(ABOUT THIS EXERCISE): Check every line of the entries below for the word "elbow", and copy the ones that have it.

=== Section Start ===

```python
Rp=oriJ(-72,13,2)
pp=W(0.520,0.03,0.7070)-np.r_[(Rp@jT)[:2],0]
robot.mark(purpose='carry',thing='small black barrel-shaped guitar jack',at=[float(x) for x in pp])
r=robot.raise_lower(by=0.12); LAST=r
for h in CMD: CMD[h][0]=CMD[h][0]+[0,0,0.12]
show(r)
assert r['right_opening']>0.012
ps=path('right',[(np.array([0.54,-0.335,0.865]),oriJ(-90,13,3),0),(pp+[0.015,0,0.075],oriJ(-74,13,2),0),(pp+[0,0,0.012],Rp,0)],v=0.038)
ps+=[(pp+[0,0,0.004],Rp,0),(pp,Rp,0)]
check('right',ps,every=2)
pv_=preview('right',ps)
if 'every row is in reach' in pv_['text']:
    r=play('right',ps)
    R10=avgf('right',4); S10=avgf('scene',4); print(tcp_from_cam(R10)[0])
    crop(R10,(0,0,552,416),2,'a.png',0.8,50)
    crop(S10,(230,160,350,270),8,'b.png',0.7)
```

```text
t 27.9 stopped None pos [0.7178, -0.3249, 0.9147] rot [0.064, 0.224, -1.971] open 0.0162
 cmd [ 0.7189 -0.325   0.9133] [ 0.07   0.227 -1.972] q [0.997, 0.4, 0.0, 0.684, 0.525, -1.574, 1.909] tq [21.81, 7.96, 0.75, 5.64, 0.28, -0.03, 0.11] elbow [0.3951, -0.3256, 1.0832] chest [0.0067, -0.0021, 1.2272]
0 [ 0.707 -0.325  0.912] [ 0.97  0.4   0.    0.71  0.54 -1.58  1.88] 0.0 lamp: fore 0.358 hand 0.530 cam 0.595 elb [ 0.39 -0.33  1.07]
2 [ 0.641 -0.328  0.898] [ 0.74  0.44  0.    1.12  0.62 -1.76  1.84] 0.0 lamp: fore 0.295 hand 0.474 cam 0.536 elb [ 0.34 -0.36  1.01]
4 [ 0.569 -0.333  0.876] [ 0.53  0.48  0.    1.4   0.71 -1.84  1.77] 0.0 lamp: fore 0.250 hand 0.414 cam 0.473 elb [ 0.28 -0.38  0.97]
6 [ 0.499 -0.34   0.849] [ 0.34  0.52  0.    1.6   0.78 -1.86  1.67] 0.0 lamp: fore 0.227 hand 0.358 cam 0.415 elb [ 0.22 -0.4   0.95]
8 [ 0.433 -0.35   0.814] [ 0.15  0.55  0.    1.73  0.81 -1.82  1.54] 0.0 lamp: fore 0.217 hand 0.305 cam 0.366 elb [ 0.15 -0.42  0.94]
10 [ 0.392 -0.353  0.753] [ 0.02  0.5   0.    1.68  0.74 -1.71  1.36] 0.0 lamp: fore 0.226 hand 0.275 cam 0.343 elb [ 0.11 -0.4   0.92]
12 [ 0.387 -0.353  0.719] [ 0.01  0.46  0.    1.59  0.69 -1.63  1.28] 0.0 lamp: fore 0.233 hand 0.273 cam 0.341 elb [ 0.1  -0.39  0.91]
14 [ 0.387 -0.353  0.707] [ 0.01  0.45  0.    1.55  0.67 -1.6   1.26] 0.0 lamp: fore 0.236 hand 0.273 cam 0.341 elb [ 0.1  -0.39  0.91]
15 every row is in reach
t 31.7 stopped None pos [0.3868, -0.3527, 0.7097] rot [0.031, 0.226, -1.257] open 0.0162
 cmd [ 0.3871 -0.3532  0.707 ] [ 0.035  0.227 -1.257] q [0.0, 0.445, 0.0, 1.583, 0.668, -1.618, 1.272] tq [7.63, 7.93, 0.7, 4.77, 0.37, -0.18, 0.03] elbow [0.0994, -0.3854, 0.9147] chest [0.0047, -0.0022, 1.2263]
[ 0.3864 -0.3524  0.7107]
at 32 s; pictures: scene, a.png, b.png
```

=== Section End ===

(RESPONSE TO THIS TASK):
 cmd [ 0.7189 -0.325   0.9133] [ 0.07   0.227 -1.972] q [0.997, 0.4, 0.0, 0.684, 0.525, -1.574, 1.909] tq [21.81, 7.96, 0.75, 5.64, 0.28, -0.03, 0.11] elbow [0.3951, -0.3256, 1.0832] chest [0.0067, -0.0021, 1.2272]
 cmd [ 0.3871 -0.3532  0.707 ] [ 0.035  0.227 -1.257] q [0.0, 0.445, 0.0, 1.583, 0.668, -1.618, 1.272] tq [7.63, 7.93, 0.7, 4.77, 0.37, -0.18, 0.03] elbow [0.0994, -0.3854, 0.9147] chest [0.0047, -0.0022, 1.2263]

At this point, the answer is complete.